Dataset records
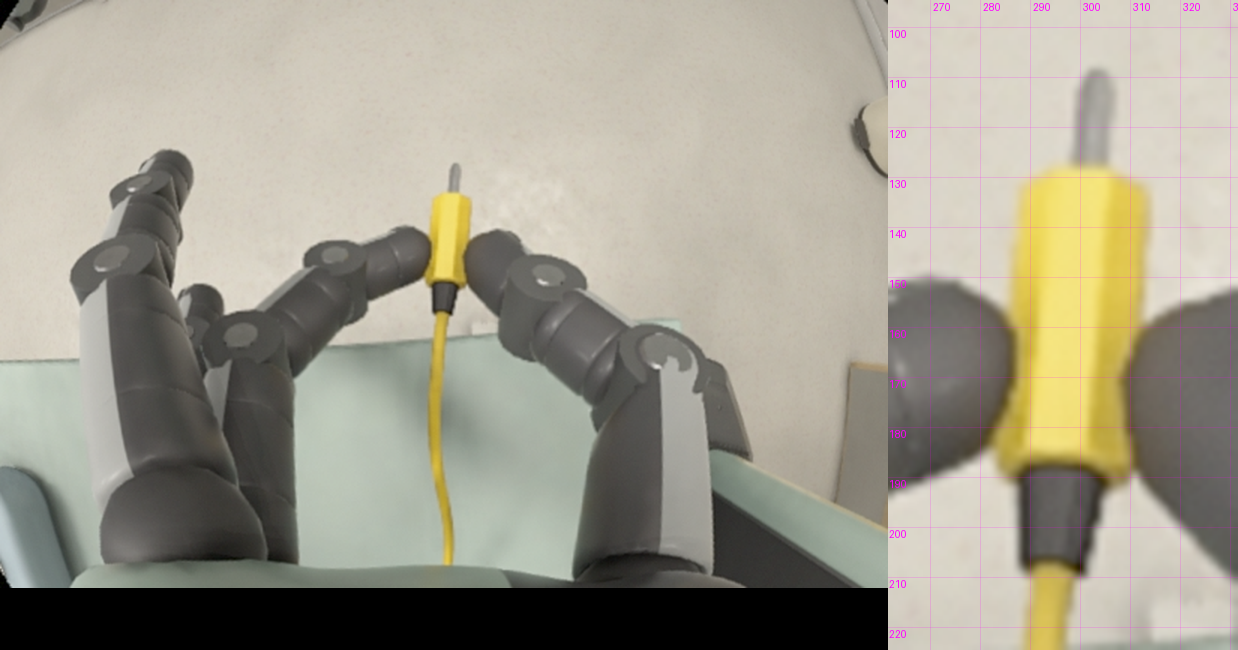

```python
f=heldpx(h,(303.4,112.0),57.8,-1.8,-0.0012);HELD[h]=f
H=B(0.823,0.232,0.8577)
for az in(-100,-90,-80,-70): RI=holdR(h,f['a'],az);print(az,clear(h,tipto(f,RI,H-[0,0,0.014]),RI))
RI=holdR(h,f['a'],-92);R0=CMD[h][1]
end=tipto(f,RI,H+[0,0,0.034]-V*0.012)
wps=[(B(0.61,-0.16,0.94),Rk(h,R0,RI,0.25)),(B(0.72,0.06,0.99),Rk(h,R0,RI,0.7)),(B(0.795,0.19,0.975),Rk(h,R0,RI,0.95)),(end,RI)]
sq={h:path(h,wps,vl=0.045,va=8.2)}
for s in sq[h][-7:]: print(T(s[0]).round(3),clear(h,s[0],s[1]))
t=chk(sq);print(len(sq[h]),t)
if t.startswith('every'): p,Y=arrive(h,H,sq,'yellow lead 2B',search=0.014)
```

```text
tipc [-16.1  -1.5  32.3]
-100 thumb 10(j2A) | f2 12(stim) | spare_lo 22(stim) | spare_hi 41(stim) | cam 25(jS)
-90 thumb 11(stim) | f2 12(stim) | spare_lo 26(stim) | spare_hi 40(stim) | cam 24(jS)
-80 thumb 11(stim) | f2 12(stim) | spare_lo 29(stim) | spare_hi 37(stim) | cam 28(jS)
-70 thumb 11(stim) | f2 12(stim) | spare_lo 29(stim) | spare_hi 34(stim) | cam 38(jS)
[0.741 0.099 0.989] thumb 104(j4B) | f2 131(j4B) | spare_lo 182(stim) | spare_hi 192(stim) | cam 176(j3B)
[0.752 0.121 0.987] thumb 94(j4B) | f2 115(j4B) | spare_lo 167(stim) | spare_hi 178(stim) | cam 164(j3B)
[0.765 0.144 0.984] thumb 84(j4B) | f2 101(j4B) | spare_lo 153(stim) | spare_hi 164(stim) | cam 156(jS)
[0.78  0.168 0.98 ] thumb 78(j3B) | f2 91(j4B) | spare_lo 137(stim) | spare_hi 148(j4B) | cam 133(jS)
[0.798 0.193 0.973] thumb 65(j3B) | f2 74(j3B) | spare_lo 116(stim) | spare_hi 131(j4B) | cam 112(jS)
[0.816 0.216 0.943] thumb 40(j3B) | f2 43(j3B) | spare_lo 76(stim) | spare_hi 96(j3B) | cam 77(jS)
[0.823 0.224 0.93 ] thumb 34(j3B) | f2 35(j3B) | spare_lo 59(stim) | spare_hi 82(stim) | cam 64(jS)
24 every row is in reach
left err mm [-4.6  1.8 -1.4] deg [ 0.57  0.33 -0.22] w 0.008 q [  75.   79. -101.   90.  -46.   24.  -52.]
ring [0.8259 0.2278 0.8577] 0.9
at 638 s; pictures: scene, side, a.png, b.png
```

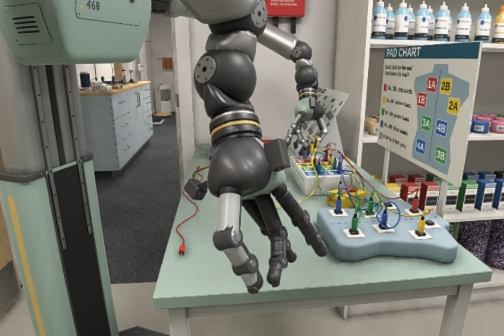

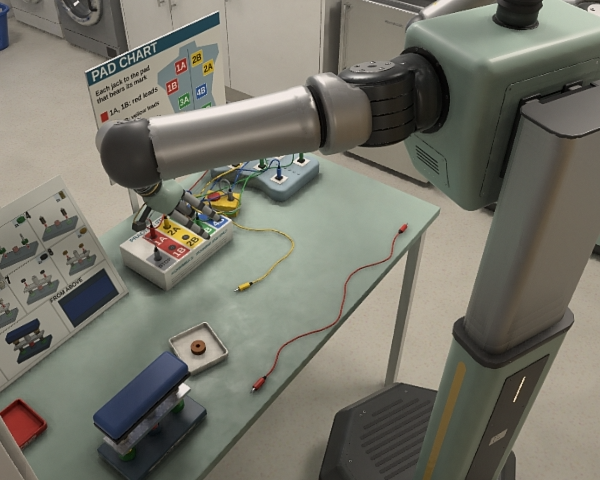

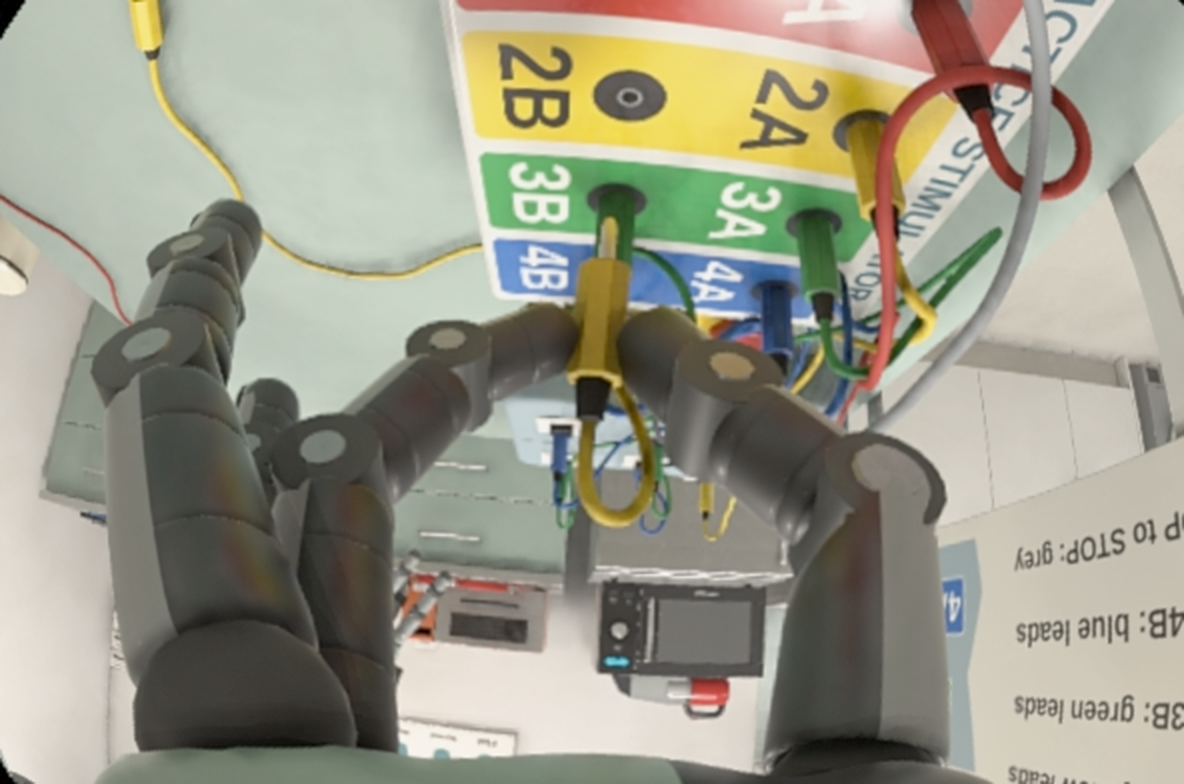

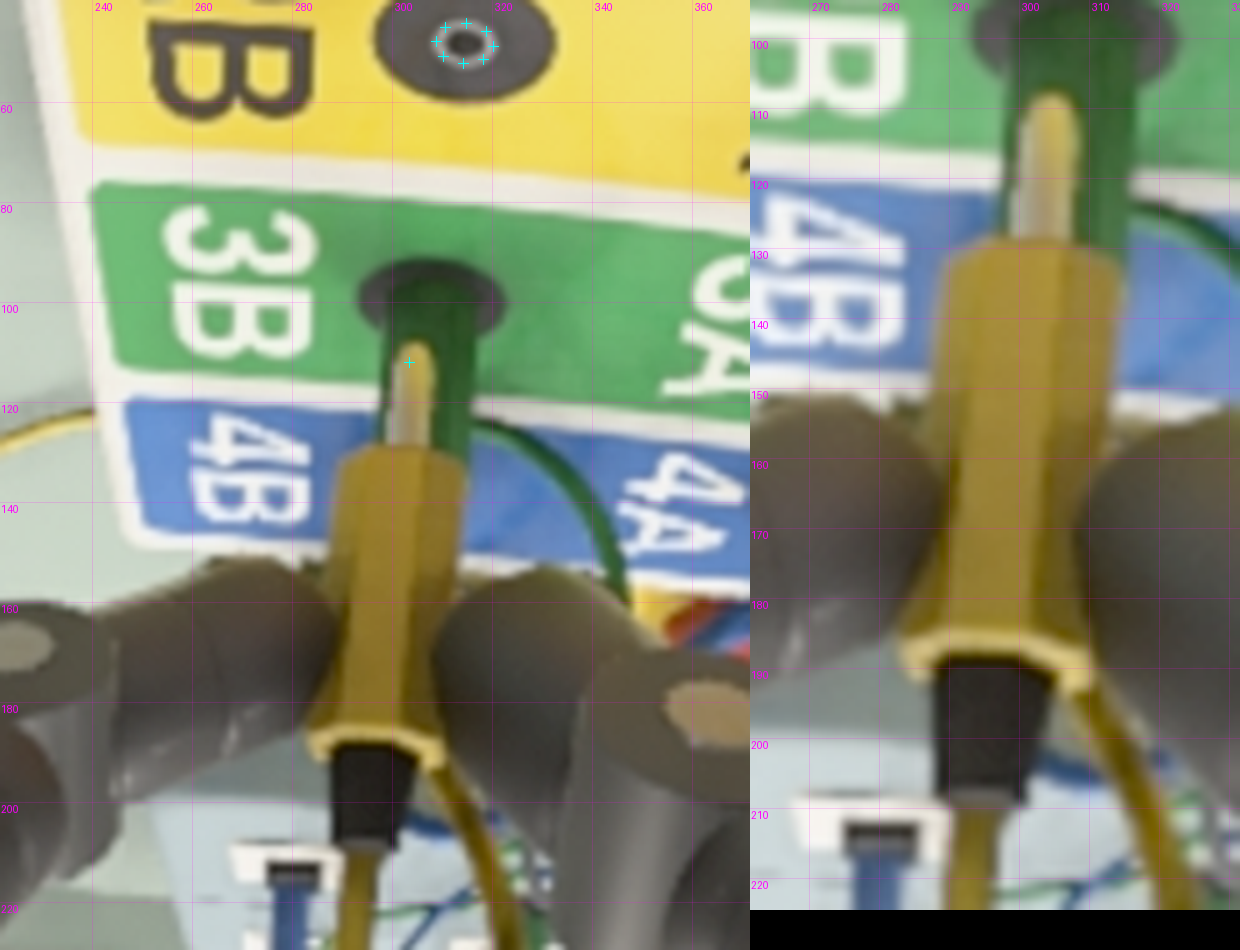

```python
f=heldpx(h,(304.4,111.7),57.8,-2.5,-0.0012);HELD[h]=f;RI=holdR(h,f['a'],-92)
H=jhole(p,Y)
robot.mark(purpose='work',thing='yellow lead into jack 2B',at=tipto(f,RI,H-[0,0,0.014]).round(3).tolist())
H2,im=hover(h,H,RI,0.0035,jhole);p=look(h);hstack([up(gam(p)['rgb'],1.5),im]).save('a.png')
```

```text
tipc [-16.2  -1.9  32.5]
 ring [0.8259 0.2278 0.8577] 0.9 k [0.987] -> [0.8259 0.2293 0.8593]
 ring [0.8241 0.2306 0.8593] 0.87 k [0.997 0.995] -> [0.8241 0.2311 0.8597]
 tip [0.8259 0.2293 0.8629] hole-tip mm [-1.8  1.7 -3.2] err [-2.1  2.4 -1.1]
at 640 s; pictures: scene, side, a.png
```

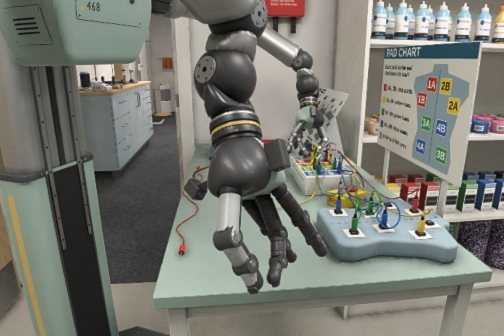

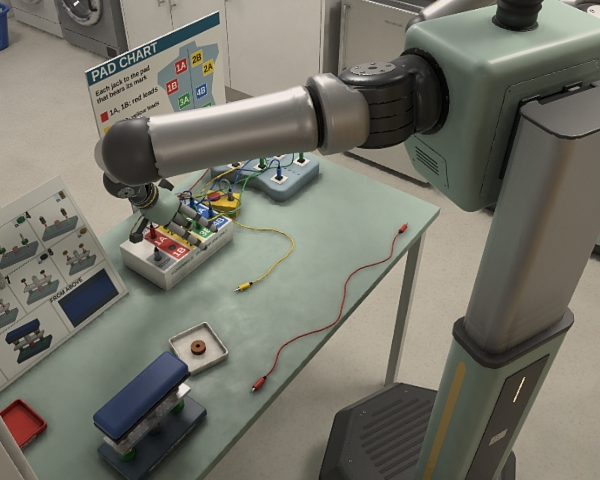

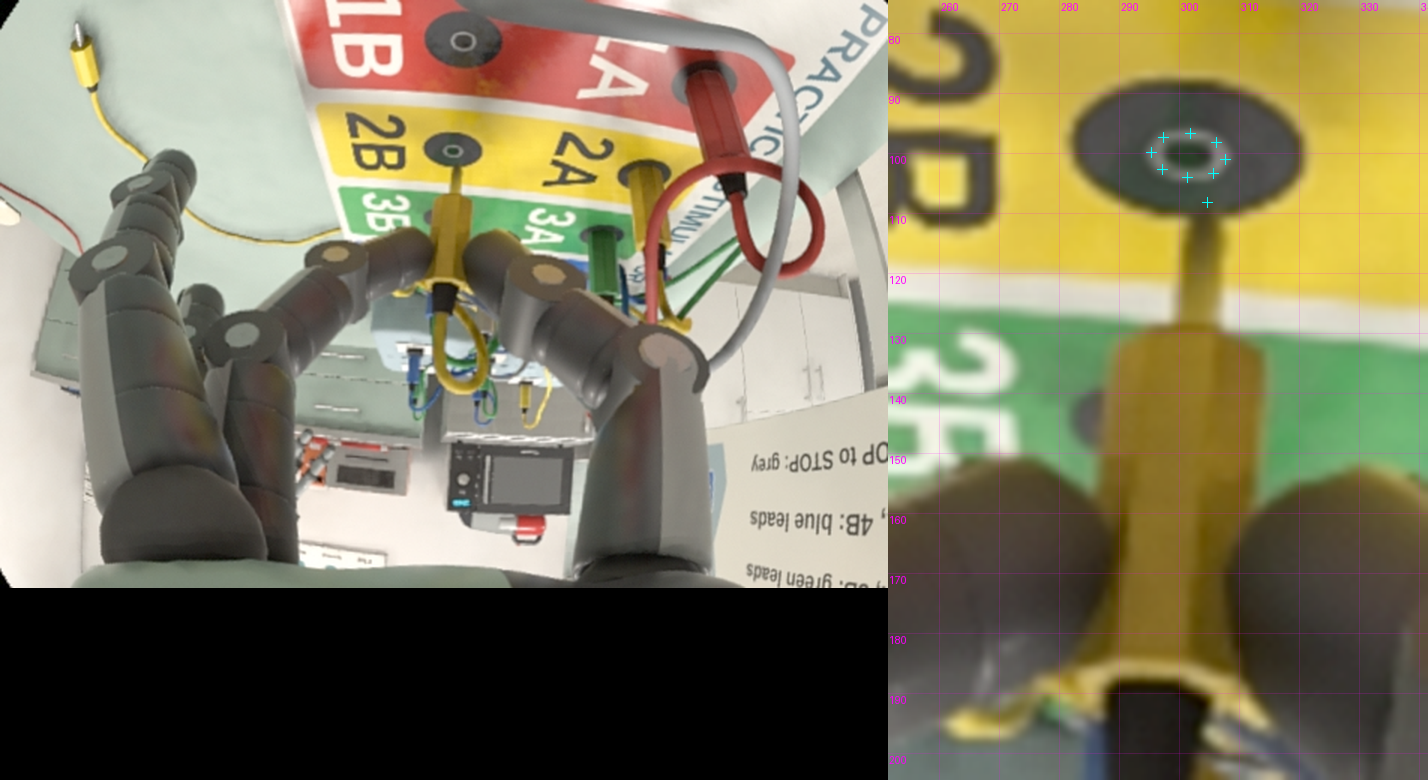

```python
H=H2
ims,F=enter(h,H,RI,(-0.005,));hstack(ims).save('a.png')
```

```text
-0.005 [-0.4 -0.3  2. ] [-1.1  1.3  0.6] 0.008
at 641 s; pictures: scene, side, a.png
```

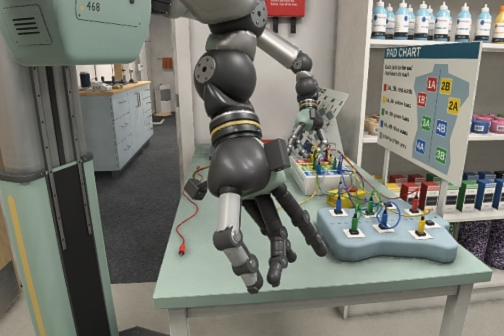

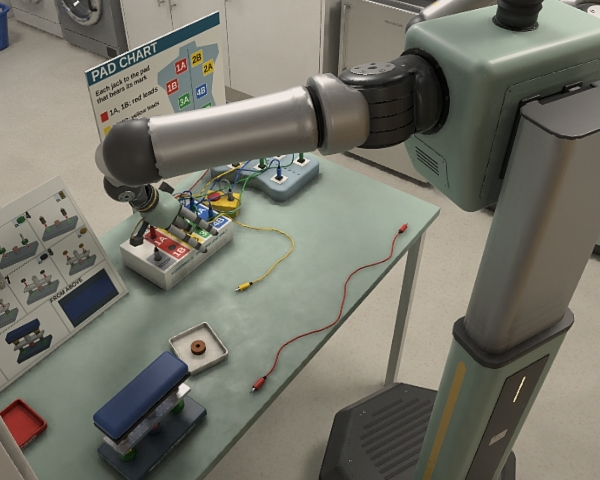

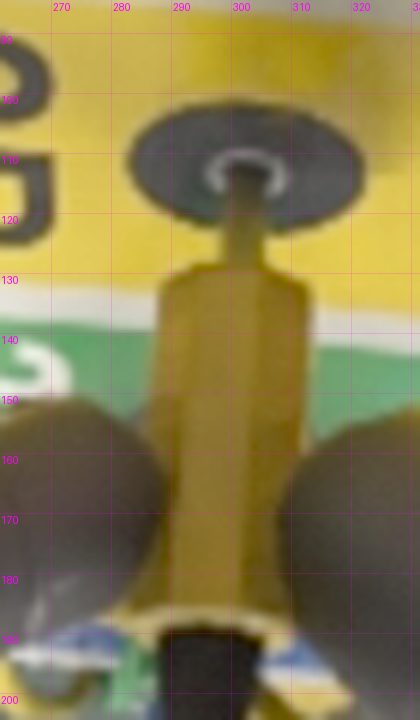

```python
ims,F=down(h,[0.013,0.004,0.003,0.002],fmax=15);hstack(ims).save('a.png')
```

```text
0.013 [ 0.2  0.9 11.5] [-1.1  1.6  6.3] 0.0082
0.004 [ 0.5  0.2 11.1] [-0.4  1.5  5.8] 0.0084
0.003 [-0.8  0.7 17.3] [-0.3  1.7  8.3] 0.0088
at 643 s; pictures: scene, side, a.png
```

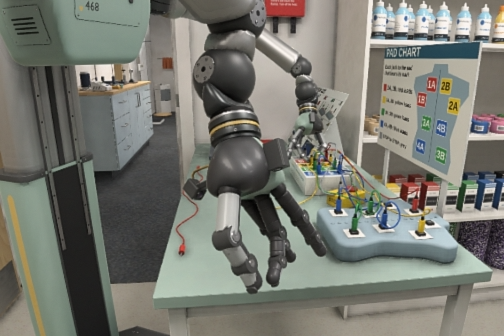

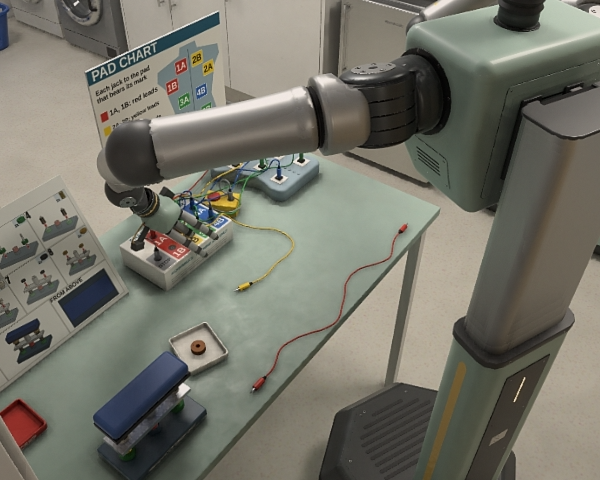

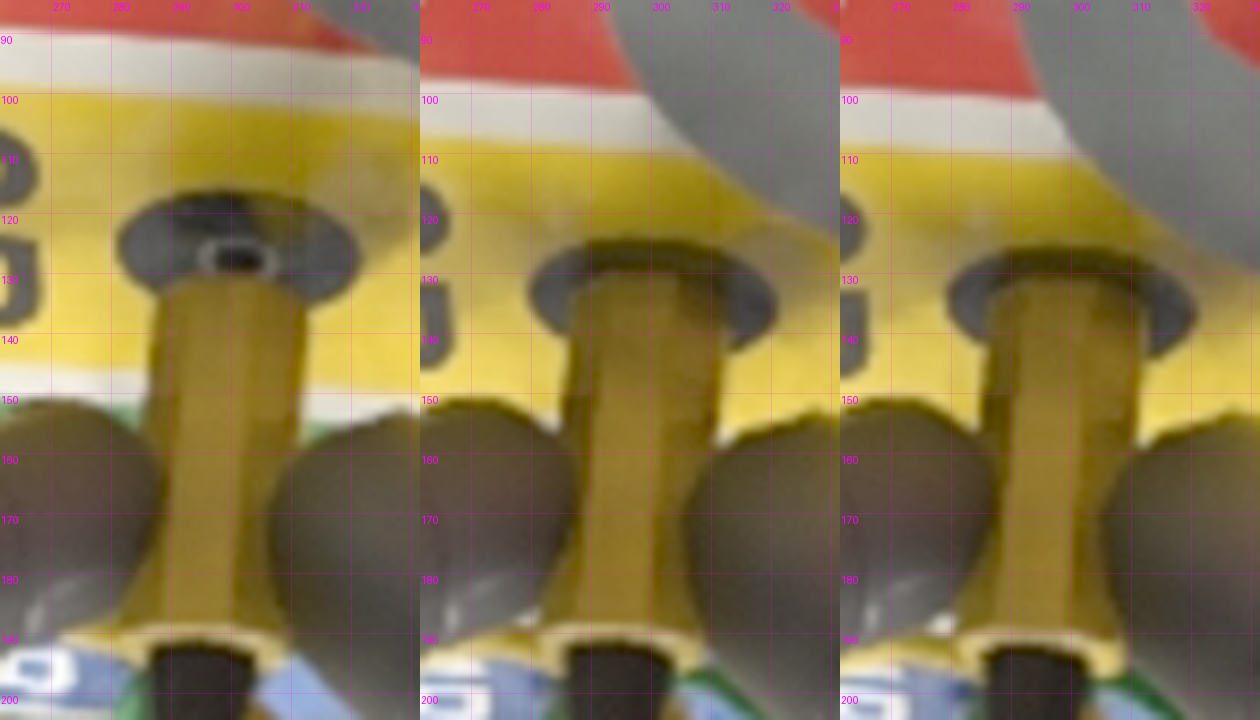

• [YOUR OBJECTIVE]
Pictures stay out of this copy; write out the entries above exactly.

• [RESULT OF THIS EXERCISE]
```python
f=heldpx(h,(303.4,112.0),57.8,-1.8,-0.0012);HELD[h]=f
H=B(0.823,0.232,0.8577)
for az in(-100,-90,-80,-70): RI=holdR(h,f['a'],az);print(az,clear(h,tipto(f,RI,H-[0,0,0.014]),RI))
RI=holdR(h,f['a'],-92);R0=CMD[h][1]
end=tipto(f,RI,H+[0,0,0.034]-V*0.012)
wps=[(B(0.61,-0.16,0.94),Rk(h,R0,RI,0.25)),(B(0.72,0.06,0.99),Rk(h,R0,RI,0.7)),(B(0.795,0.19,0.975),Rk(h,R0,RI,0.95)),(end,RI)]
sq={h:path(h,wps,vl=0.045,va=8.2)}
for s in sq[h][-7:]: print(T(s[0]).round(3),clear(h,s[0],s[1]))
t=chk(sq);print(len(sq[h]),t)
if t.startswith('every'): p,Y=arrive(h,H,sq,'yellow lead 2B',search=0.014)
```

```text
tipc [-16.1  -1.5  32.3]
-100 thumb 10(j2A) | f2 12(stim) | spare_lo 22(stim) | spare_hi 41(stim) | cam 25(jS)
-90 thumb 11(stim) | f2 12(stim) | spare_lo 26(stim) | spare_hi 40(stim) | cam 24(jS)
-80 thumb 11(stim) | f2 12(stim) | spare_lo 29(stim) | spare_hi 37(stim) | cam 28(jS)
-70 thumb 11(stim) | f2 12(stim) | spare_lo 29(stim) | spare_hi 34(stim) | cam 38(jS)
[0.741 0.099 0.989] thumb 104(j4B) | f2 131(j4B) | spare_lo 182(stim) | spare_hi 192(stim) | cam 176(j3B)
[0.752 0.121 0.987] thumb 94(j4B) | f2 115(j4B) | spare_lo 167(stim) | spare_hi 178(stim) | cam 164(j3B)
[0.765 0.144 0.984] thumb 84(j4B) | f2 101(j4B) | spare_lo 153(stim) | spare_hi 164(stim) | cam 156(jS)
[0.78  0.168 0.98 ] thumb 78(j3B) | f2 91(j4B) | spare_lo 137(stim) | spare_hi 148(j4B) | cam 133(jS)
[0.798 0.193 0.973] thumb 65(j3B) | f2 74(j3B) | spare_lo 116(stim) | spare_hi 131(j4B) | cam 112(jS)
[0.816 0.216 0.943] thumb 40(j3B) | f2 43(j3B) | spare_lo 76(stim) | spare_hi 96(j3B) | cam 77(jS)
[0.823 0.224 0.93 ] thumb 34(j3B) | f2 35(j3B) | spare_lo 59(stim) | spare_hi 82(stim) | cam 64(jS)
24 every row is in reach
left err mm [-4.6  1.8 -1.4] deg [ 0.57  0.33 -0.22] w 0.008 q [  75.   79. -101.   90.  -46.   24.  -52.]
ring [0.8259 0.2278 0.8577] 0.9
at 638 s; pictures: scene, side, a.png, b.png
```





```python
f=heldpx(h,(304.4,111.7),57.8,-2.5,-0.0012);HELD[h]=f;RI=holdR(h,f['a'],-92)
H=jhole(p,Y)
robot.mark(purpose='work',thing='yellow lead into jack 2B',at=tipto(f,RI,H-[0,0,0.014]).round(3).tolist())
H2,im=hover(h,H,RI,0.0035,jhole);p=look(h);hstack([up(gam(p)['rgb'],1.5),im]).save('a.png')
```

```text
tipc [-16.2  -1.9  32.5]
 ring [0.8259 0.2278 0.8577] 0.9 k [0.987] -> [0.8259 0.2293 0.8593]
 ring [0.8241 0.2306 0.8593] 0.87 k [0.997 0.995] -> [0.8241 0.2311 0.8597]
 tip [0.8259 0.2293 0.8629] hole-tip mm [-1.8  1.7 -3.2] err [-2.1  2.4 -1.1]
at 640 s; pictures: scene, side, a.png
```




```python
H=H2
ims,F=enter(h,H,RI,(-0.005,));hstack(ims).save('a.png')
```

```text
-0.005 [-0.4 -0.3  2. ] [-1.1  1.3  0.6] 0.008
at 641 s; pictures: scene, side, a.png
```




```python
ims,F=down(h,[0.013,0.004,0.003,0.002],fmax=15);hstack(ims).save('a.png')
```

```text
0.013 [ 0.2  0.9 11.5] [-1.1  1.6  6.3] 0.0082
0.004 [ 0.5  0.2 11.1] [-0.4  1.5  5.8] 0.0084
0.003 [-0.8  0.7 17.3] [-0.3  1.7  8.3] 0.0088
at 643 s; pictures: scene, side, a.png
```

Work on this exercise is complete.